Ranging from the simple to the complex, children were inundated with a commodity to be wished for and sold to by the millions. From frilly dolls to science sets, children were marketed to with gusto, first through magazines and comic books and later through television. Toys fell along familiar gender lines all while being developed with the unspoken subtext of stimulating developing minds and being vehicles of problem solving with educational value.
If the first part of the 20th century represented the rise of toys in America, the postwar period signaled a market unleashed by the baby boom. That one event gained traction for the toy industry and propelled it to its current state. Unforeseen was the next chapter in the industry—the advancement of the technical revolution—which would create another dimension of toy products that would captivate both children and adults as one century blended into the next.

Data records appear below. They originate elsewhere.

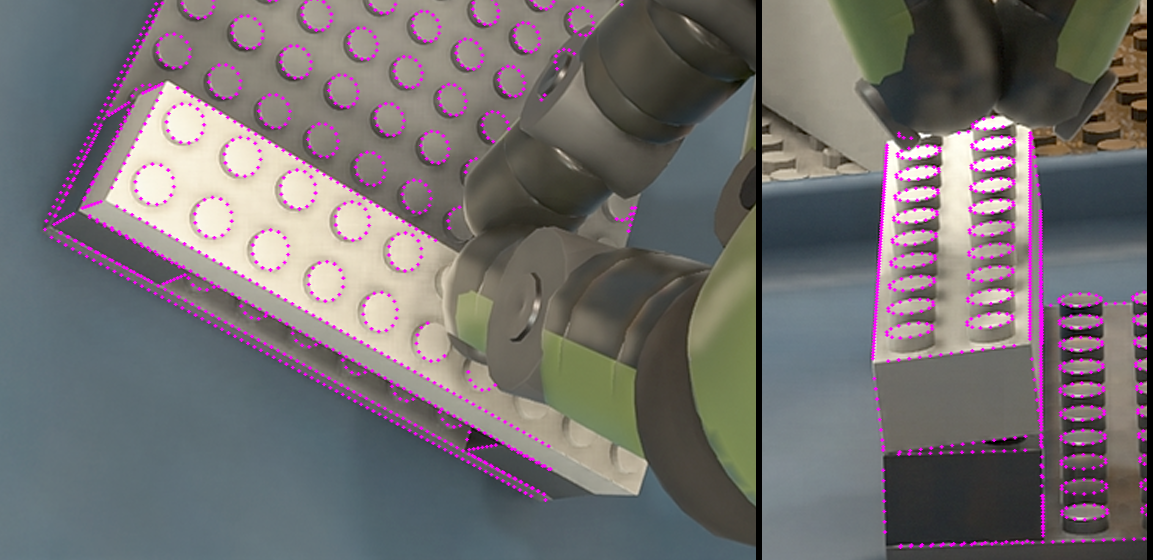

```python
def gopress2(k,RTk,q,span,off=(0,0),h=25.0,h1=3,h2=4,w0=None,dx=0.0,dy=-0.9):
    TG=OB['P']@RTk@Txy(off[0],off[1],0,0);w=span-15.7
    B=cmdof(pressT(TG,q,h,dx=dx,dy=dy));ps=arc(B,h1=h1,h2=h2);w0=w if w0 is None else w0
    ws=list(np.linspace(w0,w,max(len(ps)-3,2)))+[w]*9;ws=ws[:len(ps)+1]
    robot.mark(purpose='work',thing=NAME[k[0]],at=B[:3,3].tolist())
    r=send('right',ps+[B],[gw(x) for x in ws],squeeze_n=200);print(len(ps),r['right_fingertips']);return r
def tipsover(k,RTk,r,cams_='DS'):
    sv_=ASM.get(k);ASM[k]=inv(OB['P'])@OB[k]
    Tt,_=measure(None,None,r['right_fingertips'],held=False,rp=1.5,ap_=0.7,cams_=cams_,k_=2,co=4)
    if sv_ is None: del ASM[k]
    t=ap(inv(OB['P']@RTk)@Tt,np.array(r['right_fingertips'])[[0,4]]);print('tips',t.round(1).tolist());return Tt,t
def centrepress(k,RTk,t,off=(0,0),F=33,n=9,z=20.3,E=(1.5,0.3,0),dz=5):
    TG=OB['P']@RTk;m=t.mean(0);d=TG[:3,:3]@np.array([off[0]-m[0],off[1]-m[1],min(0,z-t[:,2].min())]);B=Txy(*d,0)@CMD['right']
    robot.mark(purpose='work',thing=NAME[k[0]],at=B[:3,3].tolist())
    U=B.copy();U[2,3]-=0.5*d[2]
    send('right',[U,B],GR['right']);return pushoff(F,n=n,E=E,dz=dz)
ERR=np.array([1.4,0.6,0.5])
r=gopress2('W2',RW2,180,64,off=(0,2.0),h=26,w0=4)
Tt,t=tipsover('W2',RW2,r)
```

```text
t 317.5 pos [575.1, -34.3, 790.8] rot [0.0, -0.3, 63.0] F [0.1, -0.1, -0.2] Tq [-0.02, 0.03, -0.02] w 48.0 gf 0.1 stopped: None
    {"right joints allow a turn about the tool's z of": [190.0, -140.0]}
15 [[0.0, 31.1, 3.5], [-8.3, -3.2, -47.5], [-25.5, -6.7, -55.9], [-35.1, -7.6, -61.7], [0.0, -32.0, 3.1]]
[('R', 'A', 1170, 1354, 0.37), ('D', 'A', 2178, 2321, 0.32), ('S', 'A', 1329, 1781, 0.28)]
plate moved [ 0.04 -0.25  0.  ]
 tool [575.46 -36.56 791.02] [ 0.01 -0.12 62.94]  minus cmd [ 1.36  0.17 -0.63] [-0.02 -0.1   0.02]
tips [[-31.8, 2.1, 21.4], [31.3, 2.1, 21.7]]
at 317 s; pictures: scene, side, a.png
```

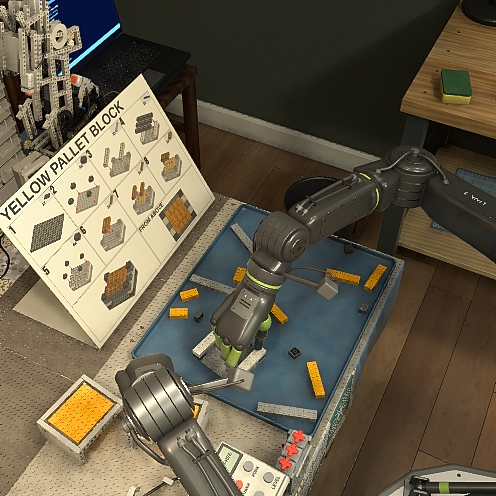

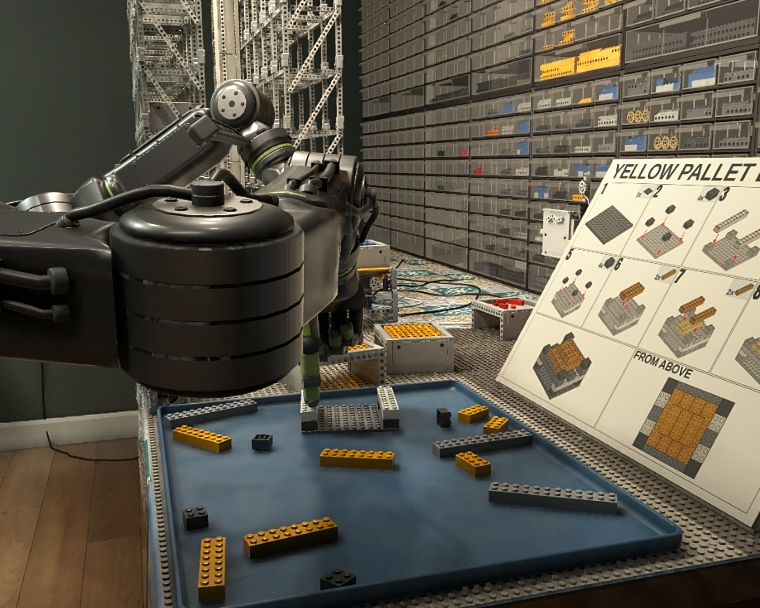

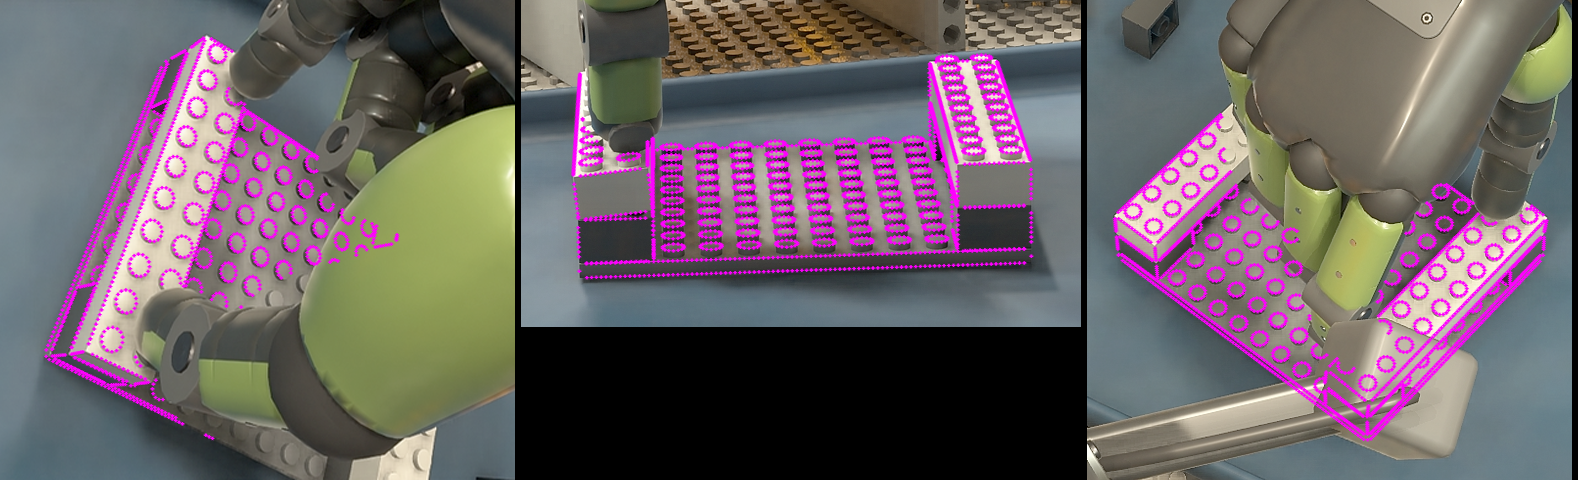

In the world of toy production, the multimillion dollar industry took the advertising of its product seriously, and toy manufacturers inundated customers with their latest product via trade journals. In New York City, the hub of the toy industry for most of the 20th century, annual trade shows introduced a deluge of new playthings to the buying public. Frisbees, board games, baseball mitts, Hula-Hoops, air rifles, video games, dolls, and miniature trains were all served up to generations of children, cementing forever the memories of playtime.
Filled with a Santa’s sack full of surprises, Toys. 100 Years of All-American Toy Ads takes us down the aisles of America’s toy stores delivering the favorites and forgotten memories of toys that were hugged and hoarded, saved and disposed of, and now finally brought back in their pristine glory. Once again it’s Christmas, your birthday, and a reward for a job well-done.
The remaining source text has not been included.